Ayant eu dans sa jeunesse (il nous a quitté à 62 ans) une Simca 1000 « Rallye 2 » dont je peux lui faire confiance pour avoir fait chauffer la gomme des pneus, il se passionnait aussi pour les belles voitures, la mécanique auto (là, notre conversation était plus équilibrée), l’aviation et, doté d’une curiosité naturelle sans limite, s’intéressait à tout !
Cependant, c’est sa passion pour l’histoire et l’architecture médiévales qui lui avaient permis, jusqu’à il y a peu, de remplir ses journées. Des heures durant, attaché au souci de la vérité et du détail, il reconstituait sur son ordinateur (survitaminé par Jean-Marie…) les différents éléments architecturaux s’étant succédés au cours des siècles à Vesvre. Là aussi, sa mémoire hors du commun lui faisait raconter le déroulement de batailles médiévales mieux encore que s’il y avait participé !
Comme moi, Denis détestait la passivité, la servilité, la lâcheté, l'ingratitude, l'indifférence, bref la médiocrité qui est l'apanage de tant de gens. Rigoureux et se sentant toujours redevable à l'excès, il était animé par le souci de la perfection et la qualité des sentiments.
Denis, c'était aussi un pseudo, "Malobosco" (latinisation du nom du lieu-dit, Maubois, où il réside), qu'on ne verra hélas plus sur mon blog. Un commentateur d'exception qui nous quitte.
Il était aussi très apprécié dans son village de Menetou-Râtel, qu’il n’a jamais quitté, mais j'en laisse les habitants parler bien mieux que moi de cette facette du personnage.
Ma pensée va bien sûr tout d’abord à son épouse et ses deux enfants, une famille très unie qui n’a cessé de l’entourer de son amour, et on ne peut aussi que remercier tou(te)s ceux et celles qui ont œuvré à ce que sa vie soit la plus supportable et digne possible. A commencer par Mme Piat (CMP de Sancerre), toujours disponible lorsqu’il avait un « coup de blues » ; Christelle et Mehdi Barbouche, dont les soins de kinésithérapie faisaient le plus grand bien à son corps fatigué ; Victorine Mataouchek (archéologue à l’INRAP d’Orléans), qui avait compris que la passion et la compétence ne se mesuraient pas uniquement au nombre de diplômes alignés sur un CV…
Un regret : son souhait que l’accessibilité du site de Vesvre aux « personnes à mobilité réduite » n’a jamais été jugé digne qu’on s’y intéresse.

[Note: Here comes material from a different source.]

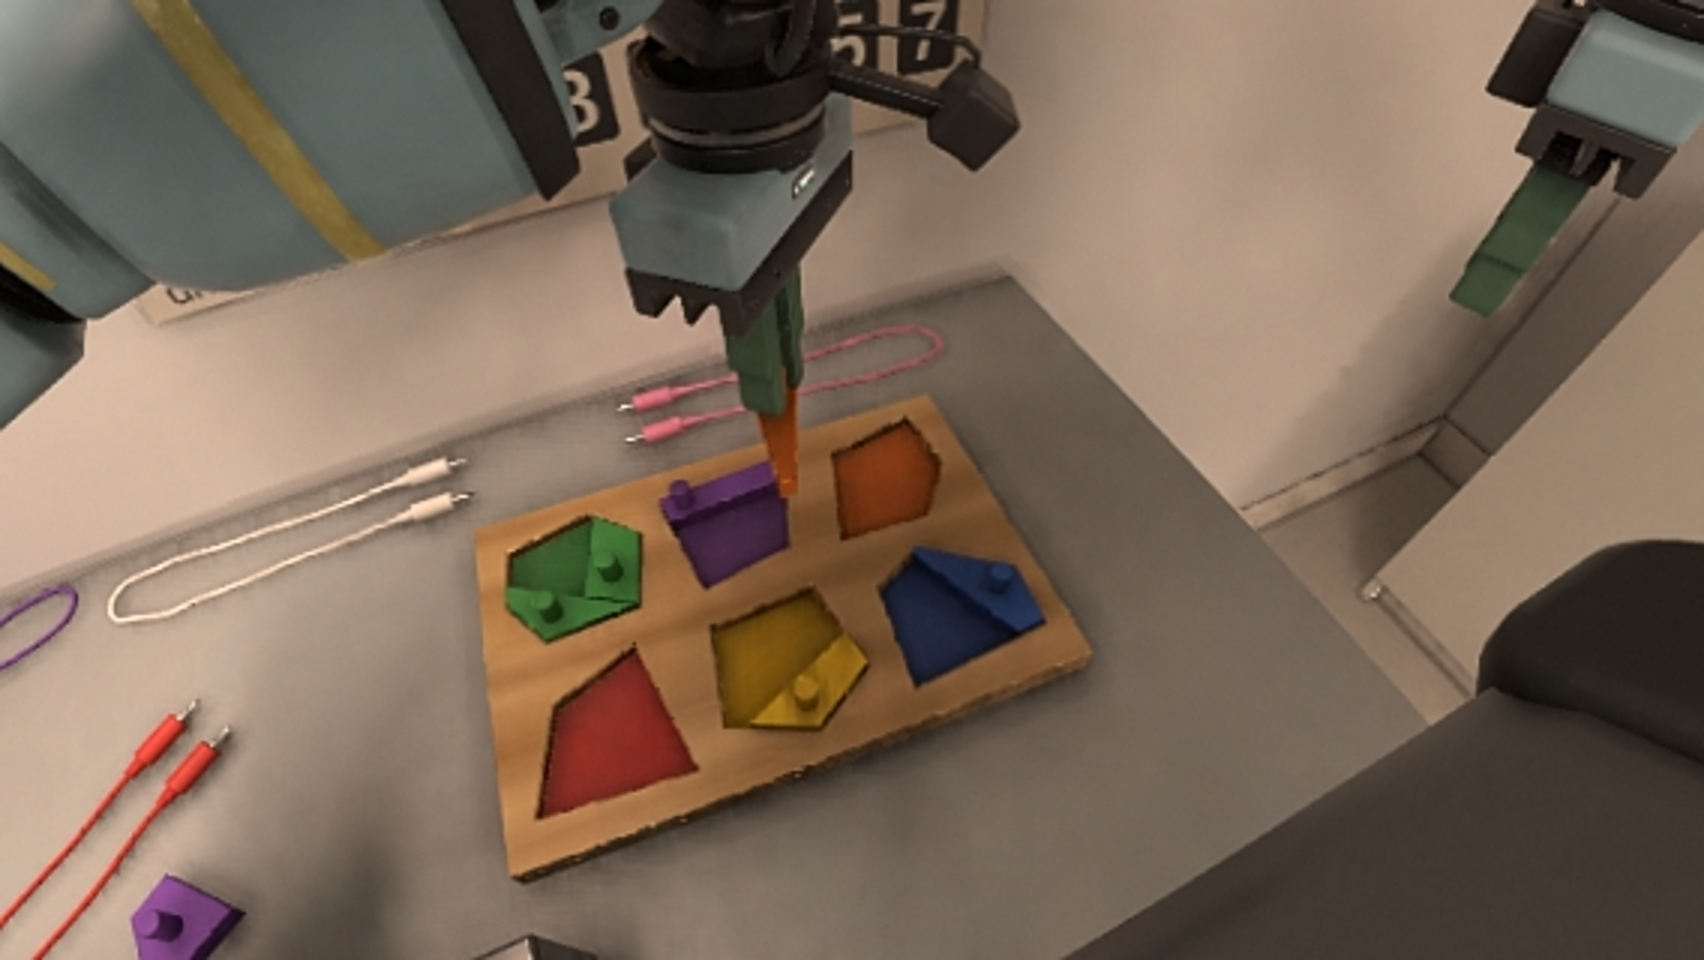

Probablement ne faut-il y voir qu’une coïncidence mais, alors que Denis vivait ses derniers moments, j’étais à Vesvre en compagnie d’un couple de Hollandais ; la dame, en fauteuil, a dû se contenter d’admirer la façade alors que j’emmenais le monsieur en visite…
Alors, merci, Denis, pour tous ces bons moments que nous avons passés ensemble. Comme dans la chanson « les Copains d’Abord » de Brassens, « jamais ton trou dans l’eau ne se refermera » !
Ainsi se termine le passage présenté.